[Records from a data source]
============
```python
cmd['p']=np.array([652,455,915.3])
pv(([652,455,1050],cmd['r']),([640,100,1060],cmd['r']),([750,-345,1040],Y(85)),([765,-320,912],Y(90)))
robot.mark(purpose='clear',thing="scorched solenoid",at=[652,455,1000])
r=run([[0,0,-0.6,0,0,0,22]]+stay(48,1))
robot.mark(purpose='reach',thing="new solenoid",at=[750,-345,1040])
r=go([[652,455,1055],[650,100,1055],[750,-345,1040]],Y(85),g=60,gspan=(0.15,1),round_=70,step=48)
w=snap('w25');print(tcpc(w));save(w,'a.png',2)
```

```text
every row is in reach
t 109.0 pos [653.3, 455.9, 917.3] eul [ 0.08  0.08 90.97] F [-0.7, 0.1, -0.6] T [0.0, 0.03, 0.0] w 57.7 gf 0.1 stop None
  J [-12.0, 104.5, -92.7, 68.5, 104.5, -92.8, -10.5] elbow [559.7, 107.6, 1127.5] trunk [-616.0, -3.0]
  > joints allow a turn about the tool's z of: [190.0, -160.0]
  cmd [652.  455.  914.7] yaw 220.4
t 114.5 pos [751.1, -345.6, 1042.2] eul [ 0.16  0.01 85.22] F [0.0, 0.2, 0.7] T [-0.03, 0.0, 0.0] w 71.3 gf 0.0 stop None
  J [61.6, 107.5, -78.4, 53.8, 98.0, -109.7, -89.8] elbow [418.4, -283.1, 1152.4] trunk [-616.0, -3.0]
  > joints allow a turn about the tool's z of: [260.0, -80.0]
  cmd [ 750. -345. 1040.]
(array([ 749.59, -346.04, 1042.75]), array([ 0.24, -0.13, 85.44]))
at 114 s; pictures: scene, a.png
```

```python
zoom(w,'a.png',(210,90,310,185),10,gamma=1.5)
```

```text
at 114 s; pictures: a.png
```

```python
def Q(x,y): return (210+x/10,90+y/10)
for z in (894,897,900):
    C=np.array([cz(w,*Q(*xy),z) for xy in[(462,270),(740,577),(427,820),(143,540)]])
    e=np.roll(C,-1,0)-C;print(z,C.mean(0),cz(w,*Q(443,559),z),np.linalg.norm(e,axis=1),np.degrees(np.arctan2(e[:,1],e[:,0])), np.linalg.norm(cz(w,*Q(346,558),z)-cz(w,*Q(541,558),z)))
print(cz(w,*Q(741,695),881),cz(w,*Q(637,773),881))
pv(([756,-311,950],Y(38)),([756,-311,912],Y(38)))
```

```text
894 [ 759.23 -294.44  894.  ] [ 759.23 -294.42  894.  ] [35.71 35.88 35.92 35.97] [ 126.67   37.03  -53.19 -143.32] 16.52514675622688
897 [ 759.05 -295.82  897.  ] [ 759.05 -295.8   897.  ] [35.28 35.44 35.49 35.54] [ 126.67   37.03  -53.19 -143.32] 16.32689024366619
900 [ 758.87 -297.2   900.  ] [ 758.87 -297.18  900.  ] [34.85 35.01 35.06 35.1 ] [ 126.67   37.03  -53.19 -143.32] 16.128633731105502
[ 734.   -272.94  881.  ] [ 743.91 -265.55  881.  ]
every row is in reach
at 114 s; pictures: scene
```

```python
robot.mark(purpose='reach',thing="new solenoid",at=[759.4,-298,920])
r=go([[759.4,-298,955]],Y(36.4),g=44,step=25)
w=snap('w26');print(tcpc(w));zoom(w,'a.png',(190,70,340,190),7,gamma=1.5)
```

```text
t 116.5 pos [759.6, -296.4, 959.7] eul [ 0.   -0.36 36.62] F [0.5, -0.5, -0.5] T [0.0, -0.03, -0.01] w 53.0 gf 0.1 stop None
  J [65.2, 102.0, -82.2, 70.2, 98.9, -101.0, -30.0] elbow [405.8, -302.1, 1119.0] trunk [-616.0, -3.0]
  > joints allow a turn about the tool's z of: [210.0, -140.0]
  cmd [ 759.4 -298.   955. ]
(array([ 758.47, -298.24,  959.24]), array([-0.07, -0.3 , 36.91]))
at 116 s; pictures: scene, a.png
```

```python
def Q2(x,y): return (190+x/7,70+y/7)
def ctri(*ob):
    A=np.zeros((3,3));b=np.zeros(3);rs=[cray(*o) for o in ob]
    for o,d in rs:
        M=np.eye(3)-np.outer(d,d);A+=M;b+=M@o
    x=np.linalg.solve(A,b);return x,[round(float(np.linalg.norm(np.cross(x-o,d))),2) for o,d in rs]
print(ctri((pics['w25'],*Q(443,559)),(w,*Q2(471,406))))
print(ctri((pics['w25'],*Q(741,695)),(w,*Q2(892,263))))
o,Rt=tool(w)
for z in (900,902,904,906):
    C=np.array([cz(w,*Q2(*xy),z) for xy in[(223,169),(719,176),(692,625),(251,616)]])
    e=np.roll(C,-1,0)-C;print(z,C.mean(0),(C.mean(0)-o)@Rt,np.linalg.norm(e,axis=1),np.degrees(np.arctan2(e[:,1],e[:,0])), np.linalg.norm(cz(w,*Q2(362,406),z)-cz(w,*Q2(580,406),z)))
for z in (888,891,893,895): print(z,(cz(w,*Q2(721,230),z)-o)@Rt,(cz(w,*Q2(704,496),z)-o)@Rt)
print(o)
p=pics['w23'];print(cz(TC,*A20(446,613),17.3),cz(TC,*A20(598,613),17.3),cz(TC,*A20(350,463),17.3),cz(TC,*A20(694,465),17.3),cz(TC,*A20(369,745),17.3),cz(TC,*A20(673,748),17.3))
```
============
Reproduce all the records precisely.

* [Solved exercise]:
```python
cmd['p']=np.array([652,455,915.3])
pv(([652,455,1050],cmd['r']),([640,100,1060],cmd['r']),([750,-345,1040],Y(85)),([765,-320,912],Y(90)))
robot.mark(purpose='clear',thing="scorched solenoid",at=[652,455,1000])
r=run([[0,0,-0.6,0,0,0,22]]+stay(48,1))
robot.mark(purpose='reach',thing="new solenoid",at=[750,-345,1040])
r=go([[652,455,1055],[650,100,1055],[750,-345,1040]],Y(85),g=60,gspan=(0.15,1),round_=70,step=48)
w=snap('w25');print(tcpc(w));save(w,'a.png',2)
```

```text
every row is in reach
t 109.0 pos [653.3, 455.9, 917.3] eul [ 0.08  0.08 90.97] F [-0.7, 0.1, -0.6] T [0.0, 0.03, 0.0] w 57.7 gf 0.1 stop None
  J [-12.0, 104.5, -92.7, 68.5, 104.5, -92.8, -10.5] elbow [559.7, 107.6, 1127.5] trunk [-616.0, -3.0]
  > joints allow a turn about the tool's z of: [190.0, -160.0]
  cmd [652.  455.  914.7] yaw 220.4
t 114.5 pos [751.1, -345.6, 1042.2] eul [ 0.16  0.01 85.22] F [0.0, 0.2, 0.7] T [-0.03, 0.0, 0.0] w 71.3 gf 0.0 stop None
  J [61.6, 107.5, -78.4, 53.8, 98.0, -109.7, -89.8] elbow [418.4, -283.1, 1152.4] trunk [-616.0, -3.0]
  > joints allow a turn about the tool's z of: [260.0, -80.0]
  cmd [ 750. -345. 1040.]
(array([ 749.59, -346.04, 1042.75]), array([ 0.24, -0.13, 85.44]))
at 114 s; pictures: scene, a.png
```

```python
zoom(w,'a.png',(210,90,310,185),10,gamma=1.5)
```

```text
at 114 s; pictures: a.png
```

```python
def Q(x,y): return (210+x/10,90+y/10)
for z in (894,897,900):
    C=np.array([cz(w,*Q(*xy),z) for xy in[(462,270),(740,577),(427,820),(143,540)]])
    e=np.roll(C,-1,0)-C;print(z,C.mean(0),cz(w,*Q(443,559),z),np.linalg.norm(e,axis=1),np.degrees(np.arctan2(e[:,1],e[:,0])), np.linalg.norm(cz(w,*Q(346,558),z)-cz(w,*Q(541,558),z)))
print(cz(w,*Q(741,695),881),cz(w,*Q(637,773),881))
pv(([756,-311,950],Y(38)),([756,-311,912],Y(38)))
```

```text
894 [ 759.23 -294.44  894.  ] [ 759.23 -294.42  894.  ] [35.71 35.88 35.92 35.97] [ 126.67   37.03  -53.19 -143.32] 16.52514675622688
897 [ 759.05 -295.82  897.  ] [ 759.05 -295.8   897.  ] [35.28 35.44 35.49 35.54] [ 126.67   37.03  -53.19 -143.32] 16.32689024366619
900 [ 758.87 -297.2   900.  ] [ 758.87 -297.18  900.  ] [34.85 35.01 35.06 35.1 ] [ 126.67   37.03  -53.19 -143.32] 16.128633731105502
[ 734.   -272.94  881.  ] [ 743.91 -265.55  881.  ]
every row is in reach
at 114 s; pictures: scene
```

```python
robot.mark(purpose='reach',thing="new solenoid",at=[759.4,-298,920])
r=go([[759.4,-298,955]],Y(36.4),g=44,step=25)
w=snap('w26');print(tcpc(w));zoom(w,'a.png',(190,70,340,190),7,gamma=1.5)
```

```text
t 116.5 pos [759.6, -296.4, 959.7] eul [ 0.   -0.36 36.62] F [0.5, -0.5, -0.5] T [0.0, -0.03, -0.01] w 53.0 gf 0.1 stop None
  J [65.2, 102.0, -82.2, 70.2, 98.9, -101.0, -30.0] elbow [405.8, -302.1, 1119.0] trunk [-616.0, -3.0]
  > joints allow a turn about the tool's z of: [210.0, -140.0]
  cmd [ 759.4 -298.   955. ]
(array([ 758.47, -298.24,  959.24]), array([-0.07, -0.3 , 36.91]))
at 116 s; pictures: scene, a.png
```

```python
def Q2(x,y): return (190+x/7,70+y/7)
def ctri(*ob):
    A=np.zeros((3,3));b=np.zeros(3);rs=[cray(*o) for o in ob]
    for o,d in rs:
        M=np.eye(3)-np.outer(d,d);A+=M;b+=M@o
    x=np.linalg.solve(A,b);return x,[round(float(np.linalg.norm(np.cross(x-o,d))),2) for o,d in rs]
print(ctri((pics['w25'],*Q(443,559)),(w,*Q2(471,406))))
print(ctri((pics['w25'],*Q(741,695)),(w,*Q2(892,263))))
o,Rt=tool(w)
for z in (900,902,904,906):
    C=np.array([cz(w,*Q2(*xy),z) for xy in[(223,169),(719,176),(692,625),(251,616)]])
    e=np.roll(C,-1,0)-C;print(z,C.mean(0),(C.mean(0)-o)@Rt,np.linalg.norm(e,axis=1),np.degrees(np.arctan2(e[:,1],e[:,0])), np.linalg.norm(cz(w,*Q2(362,406),z)-cz(w,*Q2(580,406),z)))
for z in (888,891,893,895): print(z,(cz(w,*Q2(721,230),z)-o)@Rt,(cz(w,*Q2(704,496),z)-o)@Rt)
print(o)
p=pics['w23'];print(cz(TC,*A20(446,613),17.3),cz(TC,*A20(598,613),17.3),cz(TC,*A20(350,463),17.3),cz(TC,*A20(694,465),17.3),cz(TC,*A20(369,745),17.3),cz(TC,*A20(673,748),17.3))
```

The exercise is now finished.